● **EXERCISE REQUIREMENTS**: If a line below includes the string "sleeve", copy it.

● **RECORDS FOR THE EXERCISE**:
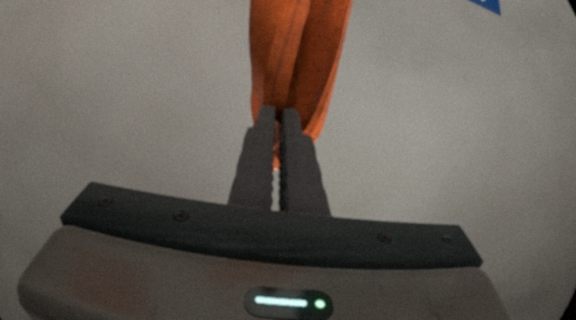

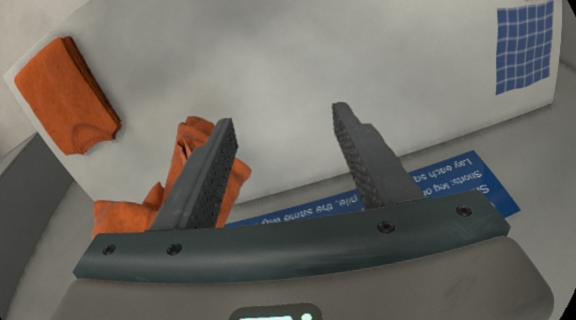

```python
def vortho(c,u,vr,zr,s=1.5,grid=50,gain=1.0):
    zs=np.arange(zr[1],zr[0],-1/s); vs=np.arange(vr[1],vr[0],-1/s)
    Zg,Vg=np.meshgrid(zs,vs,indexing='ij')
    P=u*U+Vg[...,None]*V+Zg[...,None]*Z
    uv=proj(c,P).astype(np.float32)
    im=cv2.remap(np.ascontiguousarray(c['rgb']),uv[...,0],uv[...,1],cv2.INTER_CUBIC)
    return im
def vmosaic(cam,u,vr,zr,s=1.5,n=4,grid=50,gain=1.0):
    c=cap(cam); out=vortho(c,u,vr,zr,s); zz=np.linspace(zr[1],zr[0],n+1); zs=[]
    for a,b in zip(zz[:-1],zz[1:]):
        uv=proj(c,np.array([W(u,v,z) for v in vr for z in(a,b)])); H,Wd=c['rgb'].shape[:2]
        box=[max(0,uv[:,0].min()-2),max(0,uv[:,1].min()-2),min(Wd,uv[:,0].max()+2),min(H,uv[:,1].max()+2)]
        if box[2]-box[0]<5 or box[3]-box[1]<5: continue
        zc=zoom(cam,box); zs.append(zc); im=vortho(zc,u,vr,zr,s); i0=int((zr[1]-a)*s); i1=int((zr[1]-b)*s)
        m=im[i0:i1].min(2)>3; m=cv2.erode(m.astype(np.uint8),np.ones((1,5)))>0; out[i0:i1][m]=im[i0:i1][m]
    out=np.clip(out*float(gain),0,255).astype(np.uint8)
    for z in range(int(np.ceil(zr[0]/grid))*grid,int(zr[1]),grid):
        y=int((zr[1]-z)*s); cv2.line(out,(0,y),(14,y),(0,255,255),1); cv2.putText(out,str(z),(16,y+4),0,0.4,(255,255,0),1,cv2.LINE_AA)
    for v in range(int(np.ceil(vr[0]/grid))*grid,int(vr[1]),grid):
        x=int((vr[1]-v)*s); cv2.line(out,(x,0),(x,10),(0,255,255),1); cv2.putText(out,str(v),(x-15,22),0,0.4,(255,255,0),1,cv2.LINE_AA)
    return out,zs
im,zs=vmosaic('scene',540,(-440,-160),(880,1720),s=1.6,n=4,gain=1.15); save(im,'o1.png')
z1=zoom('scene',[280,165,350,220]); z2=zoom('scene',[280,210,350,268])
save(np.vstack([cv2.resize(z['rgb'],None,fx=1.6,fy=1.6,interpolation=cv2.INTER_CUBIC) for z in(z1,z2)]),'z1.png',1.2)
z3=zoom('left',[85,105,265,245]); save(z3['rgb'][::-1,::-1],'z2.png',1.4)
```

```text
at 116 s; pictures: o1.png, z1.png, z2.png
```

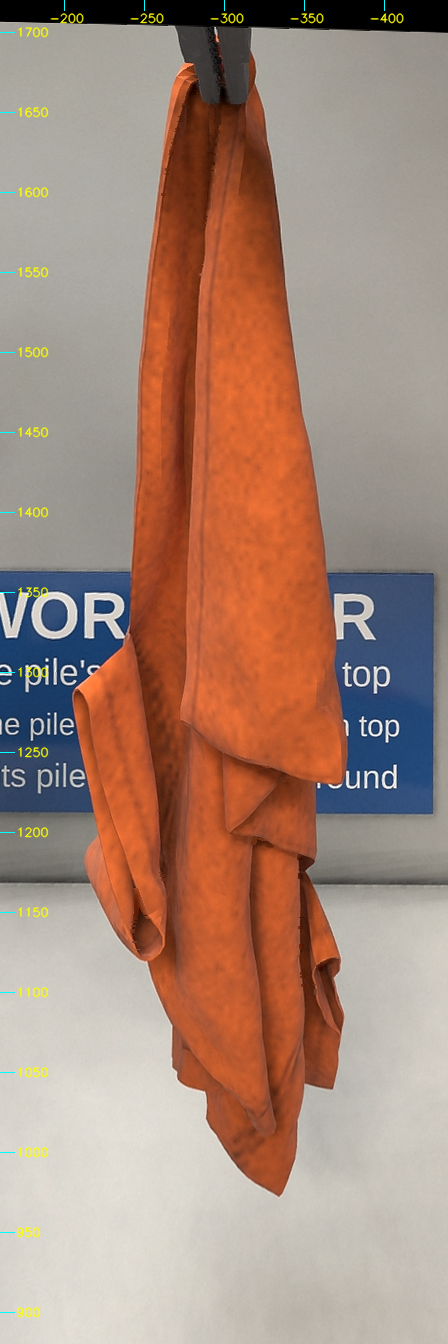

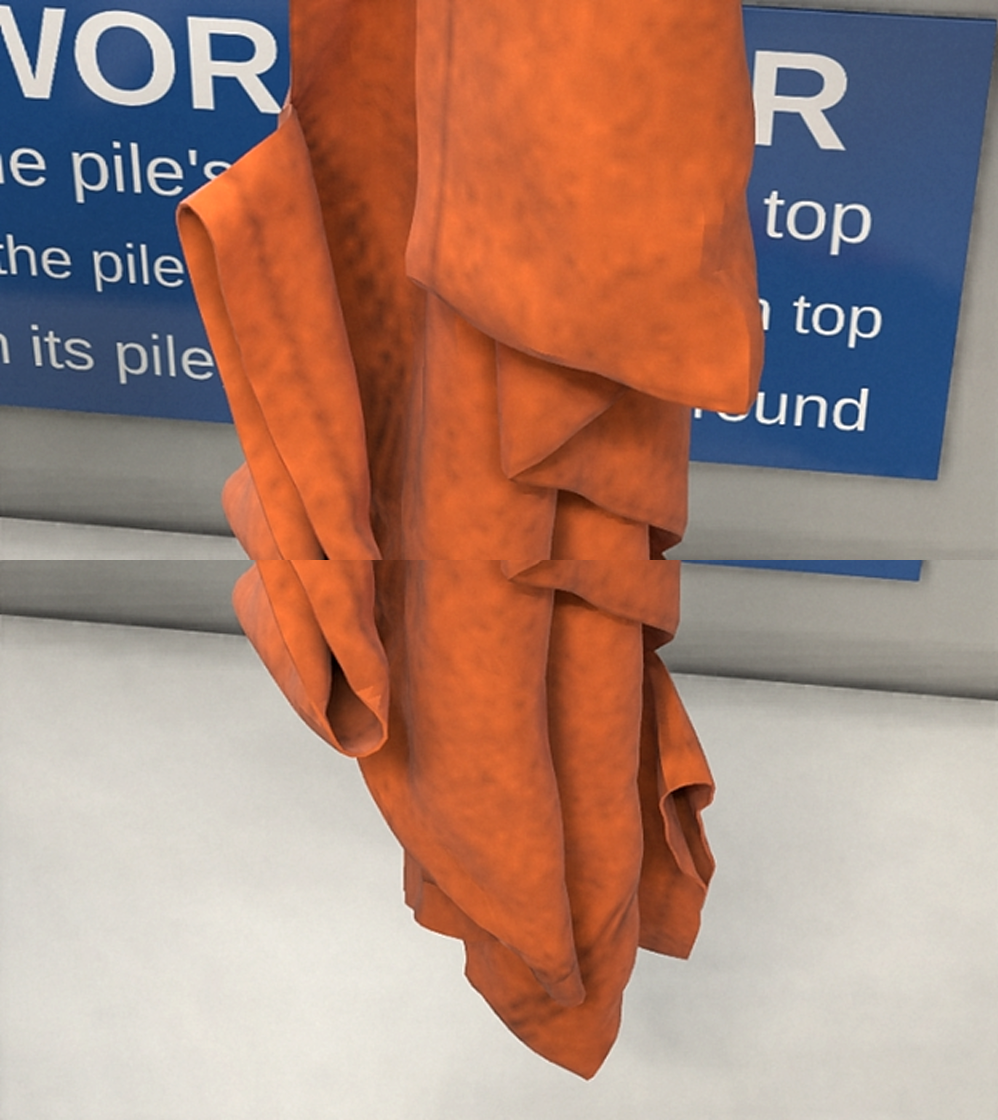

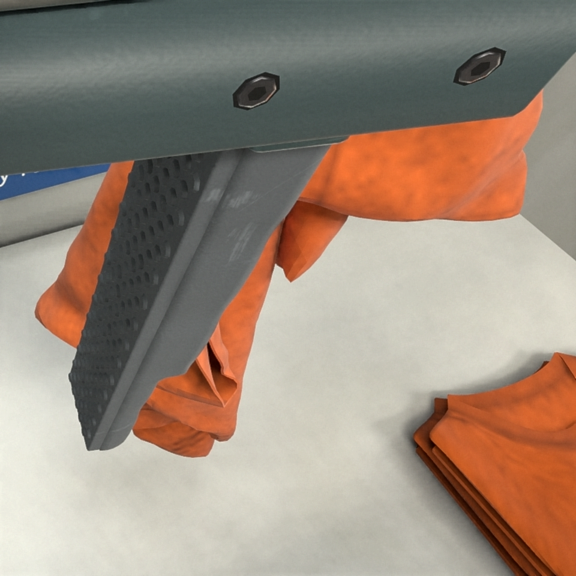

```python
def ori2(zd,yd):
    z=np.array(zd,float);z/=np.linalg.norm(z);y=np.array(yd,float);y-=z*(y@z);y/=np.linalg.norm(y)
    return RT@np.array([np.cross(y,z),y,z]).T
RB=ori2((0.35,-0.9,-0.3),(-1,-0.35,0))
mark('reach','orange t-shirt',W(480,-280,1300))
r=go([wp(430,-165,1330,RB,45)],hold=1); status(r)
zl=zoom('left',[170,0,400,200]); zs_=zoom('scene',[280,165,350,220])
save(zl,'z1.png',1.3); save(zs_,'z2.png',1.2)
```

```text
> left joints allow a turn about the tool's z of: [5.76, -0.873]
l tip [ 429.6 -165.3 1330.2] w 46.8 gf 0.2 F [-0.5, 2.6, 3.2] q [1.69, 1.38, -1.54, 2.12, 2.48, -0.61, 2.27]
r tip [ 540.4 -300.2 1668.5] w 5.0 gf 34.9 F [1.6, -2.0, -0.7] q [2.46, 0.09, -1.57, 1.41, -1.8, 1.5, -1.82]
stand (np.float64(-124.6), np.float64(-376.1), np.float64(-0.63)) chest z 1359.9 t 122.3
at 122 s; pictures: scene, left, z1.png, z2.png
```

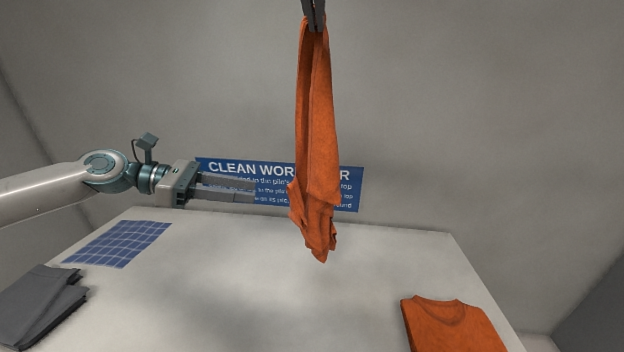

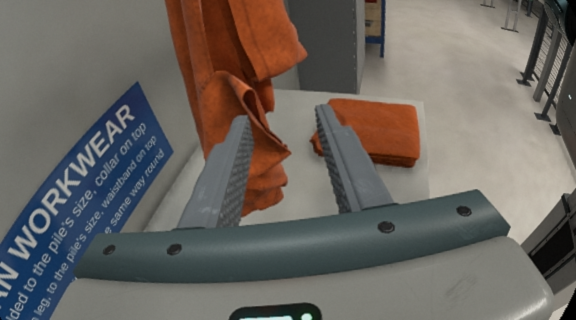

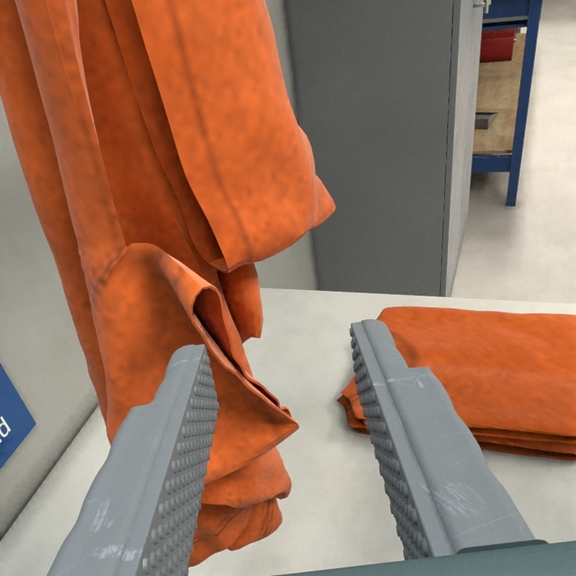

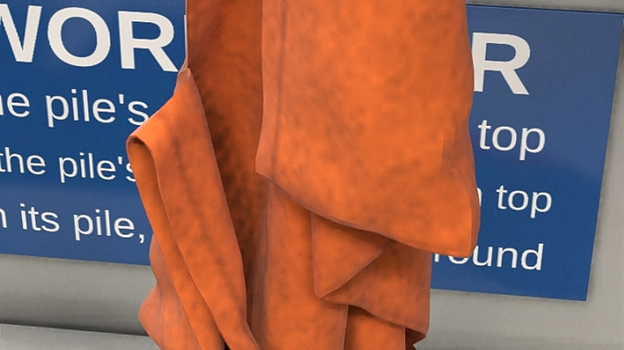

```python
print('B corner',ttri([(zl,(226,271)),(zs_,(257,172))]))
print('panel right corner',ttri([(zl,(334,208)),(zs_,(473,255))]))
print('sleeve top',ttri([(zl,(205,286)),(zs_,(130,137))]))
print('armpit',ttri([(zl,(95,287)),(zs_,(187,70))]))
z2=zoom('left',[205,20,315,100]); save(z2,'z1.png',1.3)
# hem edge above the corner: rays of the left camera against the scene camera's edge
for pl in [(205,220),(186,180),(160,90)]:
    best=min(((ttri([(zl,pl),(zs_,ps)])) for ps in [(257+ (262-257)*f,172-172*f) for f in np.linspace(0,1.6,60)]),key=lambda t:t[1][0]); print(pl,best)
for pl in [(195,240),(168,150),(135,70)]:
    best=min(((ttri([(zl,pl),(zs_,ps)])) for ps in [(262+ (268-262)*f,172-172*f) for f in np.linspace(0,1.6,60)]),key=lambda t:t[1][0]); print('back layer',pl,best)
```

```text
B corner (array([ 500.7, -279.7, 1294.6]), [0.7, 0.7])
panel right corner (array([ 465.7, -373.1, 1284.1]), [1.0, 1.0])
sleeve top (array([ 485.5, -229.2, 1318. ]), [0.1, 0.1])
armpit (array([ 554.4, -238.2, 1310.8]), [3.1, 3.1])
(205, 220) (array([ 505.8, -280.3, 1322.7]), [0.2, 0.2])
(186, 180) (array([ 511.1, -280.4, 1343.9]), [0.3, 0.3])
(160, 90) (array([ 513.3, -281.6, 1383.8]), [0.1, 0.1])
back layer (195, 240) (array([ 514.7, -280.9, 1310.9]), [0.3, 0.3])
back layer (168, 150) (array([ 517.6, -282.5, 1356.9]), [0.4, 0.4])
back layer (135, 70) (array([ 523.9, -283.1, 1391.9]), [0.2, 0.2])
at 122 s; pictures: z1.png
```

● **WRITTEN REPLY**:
print('sleeve top',ttri([(zl,(205,286)),(zs_,(130,137))]))
sleeve top (array([ 485.5, -229.2, 1318. ]), [0.1, 0.1])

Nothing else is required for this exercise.